Бабка-повитуха Акимиха, маленькая, ссохшаяся, суетливая, обмыв новорожденного, предостерегала:

– Под непогодье родила-то! Под непогодье. Гли, беды не оберешься. Ишь как господний тополь пошумливает? Вроде к светопреставлению. Война хлобыщется – мужиков изводит, а бабы, господи прости, откель и как детей родют!.. Гли! Горюшка хватишь, болящая. Таперича, скажу, нихто не верует в тополевый толк. Как на мужика-то глядеть будешь?

Прокопий Веденеевич прогнал непутевую бабку Акимиху и в то же утро сходил за тополевкой, безродной одинокой женщиной Лизаветой, смахивающей на кряж сухостоины, – до того она была жилиста, костиста, будто сама природушка отлила ее на три века.

Голосом служивого драгуна Лизавета возвестила:

– Спаси Христос чад ваших!

– Спаси Христос! – ответил с поклоном Прокопий Веденеевич.

II

Тем временем Филя, не ведая того, что произошло в семье за два минувших года, глазел на мир из окошка санитарного вагона, изредка выползая на костылях на больших станциях, набирался впечатлений и диву давался: до чего же многолика Русь, которую он не знал, не понимал и, глядя на нее голодными глазами, хотел постичь ее, уразуметь и не мог: в башку не помещалось.

Русь пласталась лоскутьями скудных пашен, топтала землю смоленскими, брянскими лаптями, трясла нищетою, щеголяла золотыми погонами и особенно оглушила Филю Русь московская, когда санитарный эшелон из Смоленска загнали в тупик на какое-то «формирование» и по вагонам, щелкая каблучками, бухая подковками солдатских ботинок, ходили московские сестры милосердия и дюжие санитары с докторами; одних, болящих, уносили на брезентовых носилках, других, ходячих, уводили, и Филя слышал, что «формируют эшелоны» больных и раненых из Москвы на Воронеж, Нижний Новгород, Саратов, Самару и в Сибирь.

– Меня в Сибирь, братцы!
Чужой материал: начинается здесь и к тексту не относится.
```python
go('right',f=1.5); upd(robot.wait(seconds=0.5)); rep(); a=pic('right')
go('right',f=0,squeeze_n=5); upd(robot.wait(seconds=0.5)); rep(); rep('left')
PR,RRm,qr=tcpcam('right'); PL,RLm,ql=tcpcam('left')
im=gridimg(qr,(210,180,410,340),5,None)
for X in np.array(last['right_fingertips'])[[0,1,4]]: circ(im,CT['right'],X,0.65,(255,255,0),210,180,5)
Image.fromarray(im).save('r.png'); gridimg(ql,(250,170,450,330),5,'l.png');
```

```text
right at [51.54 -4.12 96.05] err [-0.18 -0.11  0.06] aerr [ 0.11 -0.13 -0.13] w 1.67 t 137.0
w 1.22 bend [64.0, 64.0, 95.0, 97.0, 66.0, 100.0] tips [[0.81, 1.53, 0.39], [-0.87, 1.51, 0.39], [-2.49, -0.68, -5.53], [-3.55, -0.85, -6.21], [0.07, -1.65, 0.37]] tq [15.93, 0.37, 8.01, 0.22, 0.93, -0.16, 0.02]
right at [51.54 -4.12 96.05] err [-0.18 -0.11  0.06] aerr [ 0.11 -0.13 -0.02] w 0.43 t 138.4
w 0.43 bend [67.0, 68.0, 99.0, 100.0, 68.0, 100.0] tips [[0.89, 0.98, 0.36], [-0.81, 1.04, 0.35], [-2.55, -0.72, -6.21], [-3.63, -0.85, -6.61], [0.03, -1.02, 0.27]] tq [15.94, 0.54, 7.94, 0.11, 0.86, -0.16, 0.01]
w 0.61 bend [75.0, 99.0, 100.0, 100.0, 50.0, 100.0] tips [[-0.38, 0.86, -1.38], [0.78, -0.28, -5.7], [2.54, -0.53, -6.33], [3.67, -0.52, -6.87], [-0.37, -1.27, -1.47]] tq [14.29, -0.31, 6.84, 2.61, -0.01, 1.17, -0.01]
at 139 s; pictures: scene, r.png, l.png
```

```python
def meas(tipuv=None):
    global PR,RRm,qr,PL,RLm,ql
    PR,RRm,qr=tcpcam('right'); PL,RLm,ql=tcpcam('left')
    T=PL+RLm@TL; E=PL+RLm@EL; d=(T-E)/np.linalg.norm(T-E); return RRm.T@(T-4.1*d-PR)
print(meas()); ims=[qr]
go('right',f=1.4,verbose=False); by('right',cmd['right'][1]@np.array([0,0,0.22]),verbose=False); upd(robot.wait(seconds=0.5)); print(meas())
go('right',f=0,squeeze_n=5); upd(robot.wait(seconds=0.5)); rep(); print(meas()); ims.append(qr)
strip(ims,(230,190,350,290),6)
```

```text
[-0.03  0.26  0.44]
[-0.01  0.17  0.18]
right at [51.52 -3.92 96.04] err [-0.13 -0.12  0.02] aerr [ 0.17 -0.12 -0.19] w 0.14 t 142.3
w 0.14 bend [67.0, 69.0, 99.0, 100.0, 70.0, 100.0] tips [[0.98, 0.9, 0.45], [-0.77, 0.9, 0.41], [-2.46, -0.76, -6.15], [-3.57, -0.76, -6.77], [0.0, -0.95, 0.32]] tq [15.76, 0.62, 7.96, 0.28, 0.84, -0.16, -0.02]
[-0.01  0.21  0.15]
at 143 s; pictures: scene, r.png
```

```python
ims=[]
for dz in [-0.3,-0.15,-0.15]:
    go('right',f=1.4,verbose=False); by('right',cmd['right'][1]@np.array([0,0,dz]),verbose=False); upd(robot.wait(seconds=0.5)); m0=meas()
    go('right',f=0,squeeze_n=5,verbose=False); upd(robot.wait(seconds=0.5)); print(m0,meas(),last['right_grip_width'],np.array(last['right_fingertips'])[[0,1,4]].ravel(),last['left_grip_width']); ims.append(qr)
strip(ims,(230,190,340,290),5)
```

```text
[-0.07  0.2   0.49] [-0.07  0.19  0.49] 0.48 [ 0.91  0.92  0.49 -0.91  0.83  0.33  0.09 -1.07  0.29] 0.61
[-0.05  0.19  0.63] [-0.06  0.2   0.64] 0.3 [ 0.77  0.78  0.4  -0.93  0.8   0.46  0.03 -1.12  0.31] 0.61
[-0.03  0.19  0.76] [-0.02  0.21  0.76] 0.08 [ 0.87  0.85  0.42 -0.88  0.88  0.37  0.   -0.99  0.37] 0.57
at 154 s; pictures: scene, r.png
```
Ваше благородия! В Сибирь я. Ради Христа, ваше благородия! – всполошился Филя, когда в вагоне осталось человек пять неходячих и санитары с доктором и тремя сестрами милосердия покидали вагон.

Филя подхватил костыли и потопал за доктором, упрашивая, чтобы его непременно и как можно скорее отправили в Сибирь.

Доктор вскинул глаза на Филю, пригляделся:

– Ваш эшелон формируется на Казанском вокзале, говорю. Вас тут пятеро остается, погодите. Приедут за вами.

Но Филю не так-то просто уговорить. Чего доброго, забудут Филю в опустелом вагоне, и сгинет он, «как не бымши па земле».

– Исусе Христе, помилосердствуйте! Сподобился я домой, ваше благородие. Воссочувствуйте.

На вопль Фили отозвалась тоненькая барышня в белом с пурпурными крестами на груди и на белом платке. Она сказала, что возьмет извозчика за свой счет и доставит солдата на Казанский вокзал: «Он такой перепуганный, что просто жалко». Доктор выдал барышне какую-то бумажку, и Филя оказался в извозчичьем экипаже бок о бок с чистенькой, сахарно-хрупкой сестрой милосердия, и та надумала показать телесно умученному солдатику первопрестольную град-столицу и ее сорок сороков, с золотыми тыквами куполов, торговыми рядами, с запутанными кривыми улицами, тем более что диковинный солдатик сказал, что он из сибирской тайги и держится какой-то старой веры, вынес лупцовку «фельдхебелей и разных благородий» и вот теперь едет домой «вчистую» (умолчав почему-то об умственной ущербности); будет век коротать в тайге, спать по соседству с медведями. «Зверь в нашей тайге, барышня, можно сказать, милостивый. Кабы фельдхебели были, как наши звери, разве я перетерпел бы во славу Исуса экие мучения? – изливал душу Филя. – Господи! Думал, не сдюжу и дух из меня выйдет в сатанинском образе, как без бороды я таперича и башка голая, стриженая. Экой образине в Содоме токмо проживать».

– Какой вы чудной! – хохотала тоненькая сестрица, не похожая на тех огрубелых, бесцеремонных «сестер и братьев без милосердия», каких немало повидал Филимон Прокопьевич в смоленском лазарете. – Давно на войне?

– Как уволокли, с той поры, значит. С рождества позапрошлого года.

– И вы убивали?

– Оборони господь! Мыслимо ли? При лазарете состоял я, как не принямши оружие…

– Если бы все не стали убивать немцев, Россия погибла бы. Разве вам не жалко России?